Der Großrechner lebt. Und das entgegen der Einschätzung etlicher Business-Verantwortlicher und Mitarbeiterinnen und Mitarbeitern in den Fachbereichen. Denn in 56 Prozent der Unternehmen in Deutschland sind noch Mainframes und Midrange-Systeme im Einsatz. Das belegt die Studie “Legacy-Modernisierung 2024”, die das Custom Research Team von CIO, CSO und Computerwoche in Zusammenarbeit mit Hyland, T-Systems, SPIRIT/21 und Thinkwise erstellt hat.



Insgesamt nutzt noch ein Drittel der Firmen Legacy-Systeme für wichtige Aufgaben. Dazu zählen allerdings nicht nur Großrechner beziehungsweise eine veraltete CRM- oder ERP-Software. Laut der Studie stuft mehr als die Hälfte der Befragten (55 Prozent) auch mindestens eine der instanzenbasierten Cloud-Ressourcen als veraltet ein. Dazu zählen beispielsweise Software-as-a-Service-Angebote (SaaS).

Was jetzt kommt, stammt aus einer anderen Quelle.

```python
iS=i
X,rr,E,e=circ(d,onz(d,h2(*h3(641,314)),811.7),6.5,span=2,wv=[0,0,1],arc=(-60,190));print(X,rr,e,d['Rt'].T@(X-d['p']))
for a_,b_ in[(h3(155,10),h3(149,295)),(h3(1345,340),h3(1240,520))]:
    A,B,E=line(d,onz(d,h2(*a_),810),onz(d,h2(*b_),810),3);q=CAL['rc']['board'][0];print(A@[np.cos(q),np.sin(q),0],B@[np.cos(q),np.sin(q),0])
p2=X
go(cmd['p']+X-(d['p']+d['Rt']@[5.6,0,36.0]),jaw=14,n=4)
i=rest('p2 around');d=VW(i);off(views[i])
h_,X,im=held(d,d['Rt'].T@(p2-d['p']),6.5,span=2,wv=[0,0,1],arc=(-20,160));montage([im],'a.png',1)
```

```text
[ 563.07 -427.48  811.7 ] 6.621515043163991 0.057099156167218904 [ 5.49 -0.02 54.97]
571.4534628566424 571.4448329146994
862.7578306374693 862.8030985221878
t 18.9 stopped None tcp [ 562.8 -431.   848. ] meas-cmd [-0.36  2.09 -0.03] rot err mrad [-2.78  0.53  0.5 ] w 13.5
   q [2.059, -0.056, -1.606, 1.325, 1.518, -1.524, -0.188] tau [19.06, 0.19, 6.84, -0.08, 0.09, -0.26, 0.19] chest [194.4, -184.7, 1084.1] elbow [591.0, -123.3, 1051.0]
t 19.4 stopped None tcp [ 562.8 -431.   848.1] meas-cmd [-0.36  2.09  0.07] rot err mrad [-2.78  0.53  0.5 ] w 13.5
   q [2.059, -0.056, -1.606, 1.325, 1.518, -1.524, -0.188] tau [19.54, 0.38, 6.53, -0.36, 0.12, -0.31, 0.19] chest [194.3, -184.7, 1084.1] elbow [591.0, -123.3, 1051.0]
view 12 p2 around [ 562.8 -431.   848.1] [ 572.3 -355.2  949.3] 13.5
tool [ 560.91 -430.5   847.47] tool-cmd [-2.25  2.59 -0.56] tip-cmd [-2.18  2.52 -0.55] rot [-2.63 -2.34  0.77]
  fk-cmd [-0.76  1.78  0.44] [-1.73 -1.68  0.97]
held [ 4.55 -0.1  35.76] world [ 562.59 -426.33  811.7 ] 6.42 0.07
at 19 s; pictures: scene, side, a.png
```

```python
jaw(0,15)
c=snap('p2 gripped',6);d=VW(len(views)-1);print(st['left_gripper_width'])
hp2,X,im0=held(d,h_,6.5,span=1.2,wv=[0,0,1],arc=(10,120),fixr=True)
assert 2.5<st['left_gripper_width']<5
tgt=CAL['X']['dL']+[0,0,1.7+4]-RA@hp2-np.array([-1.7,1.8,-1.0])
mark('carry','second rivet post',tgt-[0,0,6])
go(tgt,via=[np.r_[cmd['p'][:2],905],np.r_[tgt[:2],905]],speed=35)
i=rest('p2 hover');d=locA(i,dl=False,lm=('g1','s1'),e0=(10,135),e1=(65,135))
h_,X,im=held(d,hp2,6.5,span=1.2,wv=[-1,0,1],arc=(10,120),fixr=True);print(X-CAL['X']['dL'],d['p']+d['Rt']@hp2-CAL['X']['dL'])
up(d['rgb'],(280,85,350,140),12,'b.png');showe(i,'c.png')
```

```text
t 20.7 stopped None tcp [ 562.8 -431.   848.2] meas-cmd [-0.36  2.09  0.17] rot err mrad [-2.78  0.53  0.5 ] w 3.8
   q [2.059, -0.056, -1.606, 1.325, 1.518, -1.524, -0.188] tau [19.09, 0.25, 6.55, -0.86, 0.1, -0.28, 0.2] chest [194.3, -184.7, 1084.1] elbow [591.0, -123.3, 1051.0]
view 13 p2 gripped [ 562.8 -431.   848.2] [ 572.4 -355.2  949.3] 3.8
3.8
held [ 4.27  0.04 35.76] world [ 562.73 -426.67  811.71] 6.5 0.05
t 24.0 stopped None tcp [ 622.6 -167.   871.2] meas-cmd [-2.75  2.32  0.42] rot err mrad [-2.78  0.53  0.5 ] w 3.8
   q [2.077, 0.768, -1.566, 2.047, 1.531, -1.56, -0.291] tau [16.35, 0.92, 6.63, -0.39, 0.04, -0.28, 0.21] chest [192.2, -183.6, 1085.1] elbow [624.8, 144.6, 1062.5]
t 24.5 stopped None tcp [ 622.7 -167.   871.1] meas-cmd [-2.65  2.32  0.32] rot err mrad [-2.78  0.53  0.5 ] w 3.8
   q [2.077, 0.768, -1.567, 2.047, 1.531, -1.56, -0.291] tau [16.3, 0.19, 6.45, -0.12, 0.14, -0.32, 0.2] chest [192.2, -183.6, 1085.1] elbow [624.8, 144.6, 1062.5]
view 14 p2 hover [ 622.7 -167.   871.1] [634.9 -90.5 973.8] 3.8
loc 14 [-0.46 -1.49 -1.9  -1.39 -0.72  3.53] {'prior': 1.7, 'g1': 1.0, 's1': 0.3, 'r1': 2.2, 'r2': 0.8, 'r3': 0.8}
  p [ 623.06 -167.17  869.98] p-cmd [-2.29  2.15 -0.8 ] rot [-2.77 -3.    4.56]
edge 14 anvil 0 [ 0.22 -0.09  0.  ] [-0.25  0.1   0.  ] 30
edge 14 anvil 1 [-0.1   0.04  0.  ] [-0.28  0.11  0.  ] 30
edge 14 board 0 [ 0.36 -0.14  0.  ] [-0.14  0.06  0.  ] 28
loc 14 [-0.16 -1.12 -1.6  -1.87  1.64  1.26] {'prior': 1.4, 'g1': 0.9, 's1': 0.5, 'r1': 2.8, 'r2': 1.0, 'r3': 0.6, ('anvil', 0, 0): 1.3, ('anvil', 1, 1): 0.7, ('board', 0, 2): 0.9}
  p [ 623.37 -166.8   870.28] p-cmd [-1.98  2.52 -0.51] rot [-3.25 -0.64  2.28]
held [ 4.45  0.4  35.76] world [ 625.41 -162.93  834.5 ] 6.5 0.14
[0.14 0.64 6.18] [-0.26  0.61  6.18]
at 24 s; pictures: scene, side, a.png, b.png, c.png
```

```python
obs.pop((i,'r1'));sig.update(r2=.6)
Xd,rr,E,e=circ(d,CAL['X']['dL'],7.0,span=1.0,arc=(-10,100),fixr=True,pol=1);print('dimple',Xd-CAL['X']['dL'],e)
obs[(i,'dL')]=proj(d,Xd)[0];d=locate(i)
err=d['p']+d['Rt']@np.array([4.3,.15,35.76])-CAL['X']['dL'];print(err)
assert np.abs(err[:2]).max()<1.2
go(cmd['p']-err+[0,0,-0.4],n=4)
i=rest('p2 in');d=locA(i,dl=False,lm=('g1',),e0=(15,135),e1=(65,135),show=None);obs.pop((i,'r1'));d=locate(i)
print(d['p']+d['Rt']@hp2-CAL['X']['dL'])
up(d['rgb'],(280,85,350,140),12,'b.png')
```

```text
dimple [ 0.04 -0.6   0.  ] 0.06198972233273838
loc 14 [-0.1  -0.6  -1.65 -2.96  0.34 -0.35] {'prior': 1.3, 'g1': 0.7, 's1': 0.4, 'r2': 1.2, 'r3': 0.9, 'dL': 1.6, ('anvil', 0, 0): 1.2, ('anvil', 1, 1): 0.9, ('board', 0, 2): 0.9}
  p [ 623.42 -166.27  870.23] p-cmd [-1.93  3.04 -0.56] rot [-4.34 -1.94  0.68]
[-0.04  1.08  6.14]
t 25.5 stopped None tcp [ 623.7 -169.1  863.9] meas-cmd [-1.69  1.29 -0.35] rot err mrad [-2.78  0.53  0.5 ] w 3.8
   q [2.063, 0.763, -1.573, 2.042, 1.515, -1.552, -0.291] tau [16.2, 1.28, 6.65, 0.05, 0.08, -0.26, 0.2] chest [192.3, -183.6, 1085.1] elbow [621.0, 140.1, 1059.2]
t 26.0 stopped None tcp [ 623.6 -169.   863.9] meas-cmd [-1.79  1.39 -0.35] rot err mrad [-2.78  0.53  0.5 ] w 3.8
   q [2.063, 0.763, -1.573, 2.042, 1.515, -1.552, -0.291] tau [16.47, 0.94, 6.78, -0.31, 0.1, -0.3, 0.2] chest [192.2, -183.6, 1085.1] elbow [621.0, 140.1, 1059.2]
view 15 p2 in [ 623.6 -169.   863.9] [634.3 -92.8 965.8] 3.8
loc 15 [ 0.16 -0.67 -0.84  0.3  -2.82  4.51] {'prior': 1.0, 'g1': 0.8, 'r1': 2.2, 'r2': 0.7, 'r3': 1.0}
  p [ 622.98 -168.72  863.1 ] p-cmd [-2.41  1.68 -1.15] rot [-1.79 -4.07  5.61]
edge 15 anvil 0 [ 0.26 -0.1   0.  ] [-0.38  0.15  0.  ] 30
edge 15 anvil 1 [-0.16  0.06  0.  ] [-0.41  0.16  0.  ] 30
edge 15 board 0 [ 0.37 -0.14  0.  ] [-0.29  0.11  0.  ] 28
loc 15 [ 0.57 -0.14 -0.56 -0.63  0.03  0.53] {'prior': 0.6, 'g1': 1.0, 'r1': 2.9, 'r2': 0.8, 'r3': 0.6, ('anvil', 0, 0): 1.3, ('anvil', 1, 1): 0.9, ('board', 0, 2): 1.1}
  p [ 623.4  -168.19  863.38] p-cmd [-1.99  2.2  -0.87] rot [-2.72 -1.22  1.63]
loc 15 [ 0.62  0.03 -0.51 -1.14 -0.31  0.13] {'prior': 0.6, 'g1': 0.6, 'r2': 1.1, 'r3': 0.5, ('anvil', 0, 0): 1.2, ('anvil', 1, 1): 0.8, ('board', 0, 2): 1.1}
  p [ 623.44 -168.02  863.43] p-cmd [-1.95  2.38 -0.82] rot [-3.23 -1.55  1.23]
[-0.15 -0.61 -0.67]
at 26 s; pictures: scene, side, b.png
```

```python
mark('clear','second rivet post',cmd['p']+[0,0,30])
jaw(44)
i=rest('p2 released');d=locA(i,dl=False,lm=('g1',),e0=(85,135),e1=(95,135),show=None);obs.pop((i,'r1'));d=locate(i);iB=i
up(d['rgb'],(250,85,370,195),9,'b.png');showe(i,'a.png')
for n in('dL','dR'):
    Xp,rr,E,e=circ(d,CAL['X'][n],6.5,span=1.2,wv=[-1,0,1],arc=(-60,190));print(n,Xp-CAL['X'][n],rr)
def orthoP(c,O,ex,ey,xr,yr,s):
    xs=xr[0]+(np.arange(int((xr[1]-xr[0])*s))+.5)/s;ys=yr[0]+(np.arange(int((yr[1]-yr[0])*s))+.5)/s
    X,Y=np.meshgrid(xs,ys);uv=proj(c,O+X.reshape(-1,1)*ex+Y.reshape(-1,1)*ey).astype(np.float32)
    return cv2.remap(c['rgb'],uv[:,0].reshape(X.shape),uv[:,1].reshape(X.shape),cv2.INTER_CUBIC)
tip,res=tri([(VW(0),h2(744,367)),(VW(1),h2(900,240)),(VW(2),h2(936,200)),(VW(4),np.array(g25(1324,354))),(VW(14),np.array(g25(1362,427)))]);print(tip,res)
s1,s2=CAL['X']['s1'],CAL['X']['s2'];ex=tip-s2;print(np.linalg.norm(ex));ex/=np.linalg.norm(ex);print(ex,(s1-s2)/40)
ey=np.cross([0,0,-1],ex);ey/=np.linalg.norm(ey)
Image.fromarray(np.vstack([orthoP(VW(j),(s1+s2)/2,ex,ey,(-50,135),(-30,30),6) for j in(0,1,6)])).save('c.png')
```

“Legacy” wird auf unterschiedliche Weise definiert



“In der Praxis zeigt sich, dass viele Unternehmen nach wie vor eine erhebliche Anzahl an Legacy-Applikationen nutzen. Dabei ist es schwierig, den Anteil wichtiger Unternehmensanwendungen zu bestimmen, auch für die Unternehmen selbst”, bestätigt Thomas Strigel, Leiter Geschäftsfeldentwicklung Managed Solutions & Consulting von SPIRIT/21. Der Grund: Diese Applikationen sind oft in umfassendere Prozesse eingebunden und daher bei einer ersten Analyse nicht sofort sichtbar.


Thomas Strigel, Leiter Geschäftsfeldentwicklung Managed Solutions & Consulting von SPIRIT/21: “In der Praxis zeigt sich, dass viele Unternehmen nach wie vor eine erhebliche Anzahl an Legacy-Applikationen nutzen. Dabei ist es schwierig, den Anteil wichtiger Unternehmensanwendungen zu bestimmen, auch für die Unternehmen selbst.”SPIRIT/21 GmbH



Hinzu kommt, dass Unternehmen den Begriff “Legacy” auf unterschiedliche Weise interpretieren: “Während für einige das Alter der Anwendung oder der verwendeten Technologien ausschlaggebend sind, bedeutet ‘Legacy’ für andere den Wegfall von Support beziehungsweise Updates”, so Strigel.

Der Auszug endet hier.